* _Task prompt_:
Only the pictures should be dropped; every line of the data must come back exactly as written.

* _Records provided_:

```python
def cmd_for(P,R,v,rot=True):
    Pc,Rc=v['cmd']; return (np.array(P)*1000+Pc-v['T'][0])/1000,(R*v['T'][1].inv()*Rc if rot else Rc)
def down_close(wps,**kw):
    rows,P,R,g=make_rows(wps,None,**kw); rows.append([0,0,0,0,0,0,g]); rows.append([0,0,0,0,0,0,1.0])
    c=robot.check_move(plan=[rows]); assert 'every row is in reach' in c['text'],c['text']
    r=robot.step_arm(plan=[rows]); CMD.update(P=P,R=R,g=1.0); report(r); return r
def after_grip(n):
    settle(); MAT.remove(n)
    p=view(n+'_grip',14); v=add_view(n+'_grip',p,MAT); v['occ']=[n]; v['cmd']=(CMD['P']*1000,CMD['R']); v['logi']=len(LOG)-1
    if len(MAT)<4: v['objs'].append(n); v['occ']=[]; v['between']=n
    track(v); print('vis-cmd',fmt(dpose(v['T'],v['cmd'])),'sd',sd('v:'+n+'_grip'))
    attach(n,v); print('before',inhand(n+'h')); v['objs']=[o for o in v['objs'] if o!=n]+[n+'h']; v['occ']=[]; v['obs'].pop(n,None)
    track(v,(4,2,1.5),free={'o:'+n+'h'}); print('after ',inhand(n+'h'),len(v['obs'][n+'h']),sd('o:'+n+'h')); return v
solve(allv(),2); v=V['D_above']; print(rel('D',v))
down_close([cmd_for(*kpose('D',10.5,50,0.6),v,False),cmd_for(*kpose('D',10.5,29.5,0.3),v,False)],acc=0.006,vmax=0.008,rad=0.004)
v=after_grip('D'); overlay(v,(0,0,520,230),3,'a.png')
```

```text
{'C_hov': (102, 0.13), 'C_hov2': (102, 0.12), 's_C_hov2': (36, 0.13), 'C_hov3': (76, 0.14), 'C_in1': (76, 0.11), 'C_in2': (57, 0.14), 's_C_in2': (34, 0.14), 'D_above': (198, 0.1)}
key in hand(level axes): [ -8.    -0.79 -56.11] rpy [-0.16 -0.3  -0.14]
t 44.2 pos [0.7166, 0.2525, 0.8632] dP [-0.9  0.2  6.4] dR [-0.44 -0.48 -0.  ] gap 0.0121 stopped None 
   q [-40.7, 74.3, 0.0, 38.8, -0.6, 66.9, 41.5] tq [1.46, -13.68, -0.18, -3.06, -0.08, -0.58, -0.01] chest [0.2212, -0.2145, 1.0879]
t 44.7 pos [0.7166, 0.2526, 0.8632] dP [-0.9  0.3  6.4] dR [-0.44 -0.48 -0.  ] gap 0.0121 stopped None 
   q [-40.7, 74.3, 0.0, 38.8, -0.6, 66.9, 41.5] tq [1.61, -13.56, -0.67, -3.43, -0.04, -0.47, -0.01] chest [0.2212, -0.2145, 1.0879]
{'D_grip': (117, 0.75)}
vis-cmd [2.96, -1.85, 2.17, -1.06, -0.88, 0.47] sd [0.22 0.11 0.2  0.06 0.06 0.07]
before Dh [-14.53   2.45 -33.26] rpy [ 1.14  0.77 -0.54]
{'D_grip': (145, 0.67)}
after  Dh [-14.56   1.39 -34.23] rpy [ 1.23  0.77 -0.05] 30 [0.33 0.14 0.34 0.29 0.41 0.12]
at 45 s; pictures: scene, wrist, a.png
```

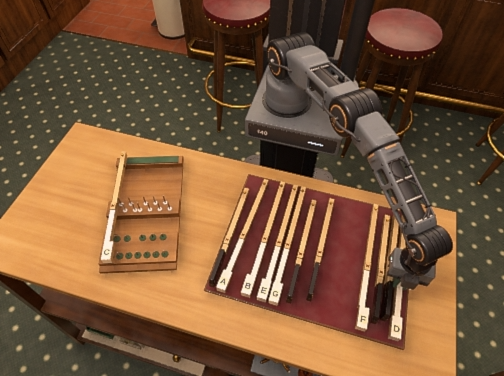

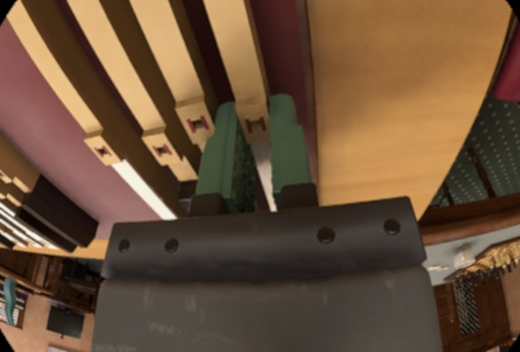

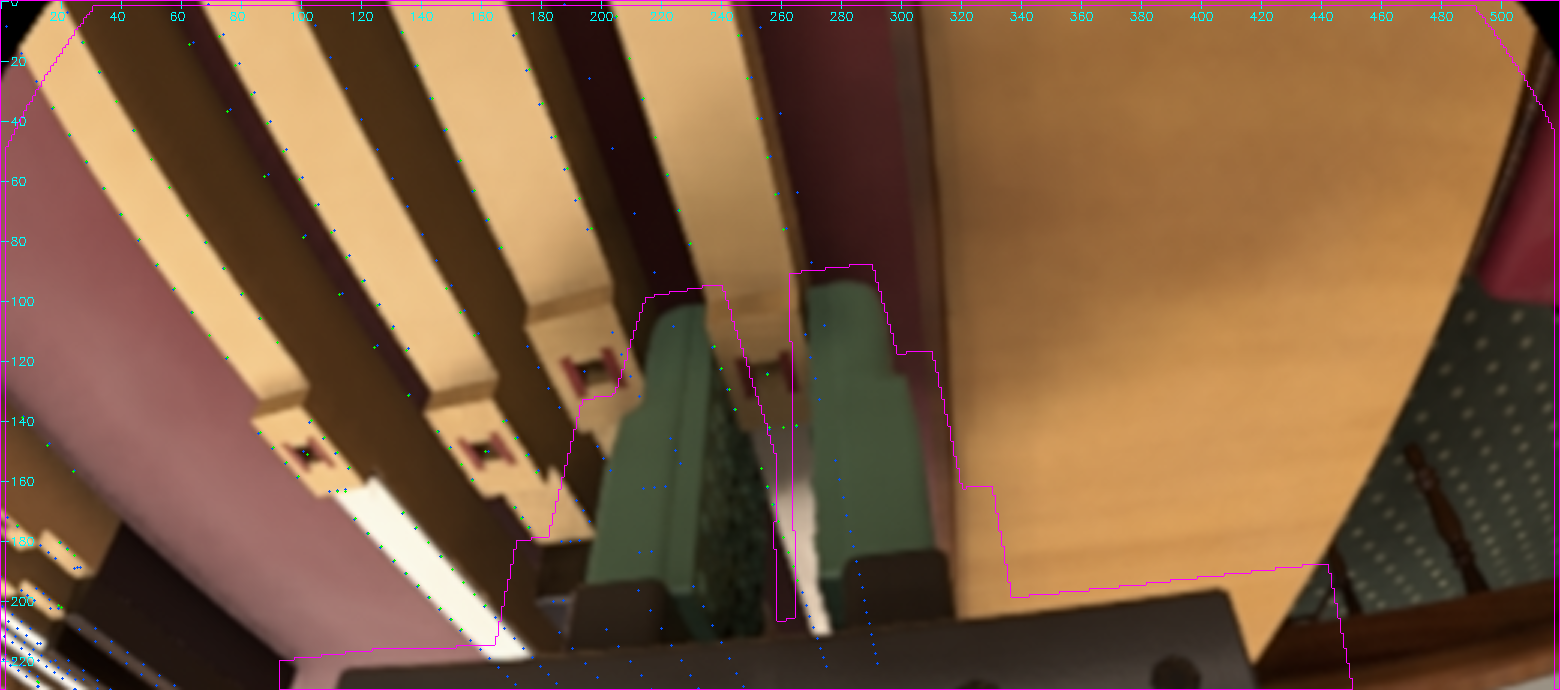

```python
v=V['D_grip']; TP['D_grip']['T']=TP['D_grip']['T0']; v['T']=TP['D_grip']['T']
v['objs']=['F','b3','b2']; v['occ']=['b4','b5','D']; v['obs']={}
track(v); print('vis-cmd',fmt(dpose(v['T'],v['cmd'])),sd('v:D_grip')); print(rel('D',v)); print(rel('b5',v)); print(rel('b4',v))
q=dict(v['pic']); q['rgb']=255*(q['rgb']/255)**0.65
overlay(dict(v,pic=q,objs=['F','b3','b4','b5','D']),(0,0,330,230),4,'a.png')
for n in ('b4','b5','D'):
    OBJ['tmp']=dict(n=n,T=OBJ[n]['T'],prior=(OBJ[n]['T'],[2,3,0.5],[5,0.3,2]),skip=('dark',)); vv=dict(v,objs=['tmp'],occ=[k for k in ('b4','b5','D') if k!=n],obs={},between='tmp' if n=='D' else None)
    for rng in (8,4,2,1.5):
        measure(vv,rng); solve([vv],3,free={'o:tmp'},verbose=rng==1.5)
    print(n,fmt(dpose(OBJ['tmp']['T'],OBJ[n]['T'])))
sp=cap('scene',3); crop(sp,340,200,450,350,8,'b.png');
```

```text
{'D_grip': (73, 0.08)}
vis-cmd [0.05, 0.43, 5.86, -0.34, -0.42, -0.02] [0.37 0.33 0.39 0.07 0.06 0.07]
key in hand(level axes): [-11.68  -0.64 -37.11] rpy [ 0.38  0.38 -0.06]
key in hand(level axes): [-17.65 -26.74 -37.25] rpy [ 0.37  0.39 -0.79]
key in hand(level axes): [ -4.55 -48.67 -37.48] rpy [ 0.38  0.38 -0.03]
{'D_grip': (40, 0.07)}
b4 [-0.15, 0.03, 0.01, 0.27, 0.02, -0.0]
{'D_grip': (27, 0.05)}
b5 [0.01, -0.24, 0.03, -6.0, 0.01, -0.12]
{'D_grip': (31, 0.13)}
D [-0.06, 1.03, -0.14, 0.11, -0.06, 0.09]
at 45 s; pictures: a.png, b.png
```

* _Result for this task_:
```python
def cmd_for(P,R,v,rot=True):
    Pc,Rc=v['cmd']; return (np.array(P)*1000+Pc-v['T'][0])/1000,(R*v['T'][1].inv()*Rc if rot else Rc)
def down_close(wps,**kw):
    rows,P,R,g=make_rows(wps,None,**kw); rows.append([0,0,0,0,0,0,g]); rows.append([0,0,0,0,0,0,1.0])
    c=robot.check_move(plan=[rows]); assert 'every row is in reach' in c['text'],c['text']
    r=robot.step_arm(plan=[rows]); CMD.update(P=P,R=R,g=1.0); report(r); return r
def after_grip(n):
    settle(); MAT.remove(n)
    p=view(n+'_grip',14); v=add_view(n+'_grip',p,MAT); v['occ']=[n]; v['cmd']=(CMD['P']*1000,CMD['R']); v['logi']=len(LOG)-1
    if len(MAT)<4: v['objs'].append(n); v['occ']=[]; v['between']=n
    track(v); print('vis-cmd',fmt(dpose(v['T'],v['cmd'])),'sd',sd('v:'+n+'_grip'))
    attach(n,v); print('before',inhand(n+'h')); v['objs']=[o for o in v['objs'] if o!=n]+[n+'h']; v['occ']=[]; v['obs'].pop(n,None)
    track(v,(4,2,1.5),free={'o:'+n+'h'}); print('after ',inhand(n+'h'),len(v['obs'][n+'h']),sd('o:'+n+'h')); return v
solve(allv(),2); v=V['D_above']; print(rel('D',v))
down_close([cmd_for(*kpose('D',10.5,50,0.6),v,False),cmd_for(*kpose('D',10.5,29.5,0.3),v,False)],acc=0.006,vmax=0.008,rad=0.004)
v=after_grip('D'); overlay(v,(0,0,520,230),3,'a.png')
```

```text
{'C_hov': (102, 0.13), 'C_hov2': (102, 0.12), 's_C_hov2': (36, 0.13), 'C_hov3': (76, 0.14), 'C_in1': (76, 0.11), 'C_in2': (57, 0.14), 's_C_in2': (34, 0.14), 'D_above': (198, 0.1)}
key in hand(level axes): [ -8.    -0.79 -56.11] rpy [-0.16 -0.3  -0.14]
t 44.2 pos [0.7166, 0.2525, 0.8632] dP [-0.9  0.2  6.4] dR [-0.44 -0.48 -0.  ] gap 0.0121 stopped None 
   q [-40.7, 74.3, 0.0, 38.8, -0.6, 66.9, 41.5] tq [1.46, -13.68, -0.18, -3.06, -0.08, -0.58, -0.01] chest [0.2212, -0.2145, 1.0879]
t 44.7 pos [0.7166, 0.2526, 0.8632] dP [-0.9  0.3  6.4] dR [-0.44 -0.48 -0.  ] gap 0.0121 stopped None 
   q [-40.7, 74.3, 0.0, 38.8, -0.6, 66.9, 41.5] tq [1.61, -13.56, -0.67, -3.43, -0.04, -0.47, -0.01] chest [0.2212, -0.2145, 1.0879]
{'D_grip': (117, 0.75)}
vis-cmd [2.96, -1.85, 2.17, -1.06, -0.88, 0.47] sd [0.22 0.11 0.2  0.06 0.06 0.07]
before Dh [-14.53   2.45 -33.26] rpy [ 1.14  0.77 -0.54]
{'D_grip': (145, 0.67)}
after  Dh [-14.56   1.39 -34.23] rpy [ 1.23  0.77 -0.05] 30 [0.33 0.14 0.34 0.29 0.41 0.12]
at 45 s; pictures: scene, wrist, a.png
```




```python
v=V['D_grip']; TP['D_grip']['T']=TP['D_grip']['T0']; v['T']=TP['D_grip']['T']
v['objs']=['F','b3','b2']; v['occ']=['b4','b5','D']; v['obs']={}
track(v); print('vis-cmd',fmt(dpose(v['T'],v['cmd'])),sd('v:D_grip')); print(rel('D',v)); print(rel('b5',v)); print(rel('b4',v))
q=dict(v['pic']); q['rgb']=255*(q['rgb']/255)**0.65
overlay(dict(v,pic=q,objs=['F','b3','b4','b5','D']),(0,0,330,230),4,'a.png')
for n in ('b4','b5','D'):
    OBJ['tmp']=dict(n=n,T=OBJ[n]['T'],prior=(OBJ[n]['T'],[2,3,0.5],[5,0.3,2]),skip=('dark',)); vv=dict(v,objs=['tmp'],occ=[k for k in ('b4','b5','D') if k!=n],obs={},between='tmp' if n=='D' else None)
    for rng in (8,4,2,1.5):
        measure(vv,rng); solve([vv],3,free={'o:tmp'},verbose=rng==1.5)
    print(n,fmt(dpose(OBJ['tmp']['T'],OBJ[n]['T'])))
sp=cap('scene',3); crop(sp,340,200,450,350,8,'b.png');
```

```text
{'D_grip': (73, 0.08)}
vis-cmd [0.05, 0.43, 5.86, -0.34, -0.42, -0.02] [0.37 0.33 0.39 0.07 0.06 0.07]
key in hand(level axes): [-11.68  -0.64 -37.11] rpy [ 0.38  0.38 -0.06]
key in hand(level axes): [-17.65 -26.74 -37.25] rpy [ 0.37  0.39 -0.79]
key in hand(level axes): [ -4.55 -48.67 -37.48] rpy [ 0.38  0.38 -0.03]
{'D_grip': (40, 0.07)}
b4 [-0.15, 0.03, 0.01, 0.27, 0.02, -0.0]
{'D_grip': (27, 0.05)}
b5 [0.01, -0.24, 0.03, -6.0, 0.01, -0.12]
{'D_grip': (31, 0.13)}
D [-0.06, 1.03, -0.14, 0.11, -0.06, 0.09]
at 45 s; pictures: a.png, b.png
```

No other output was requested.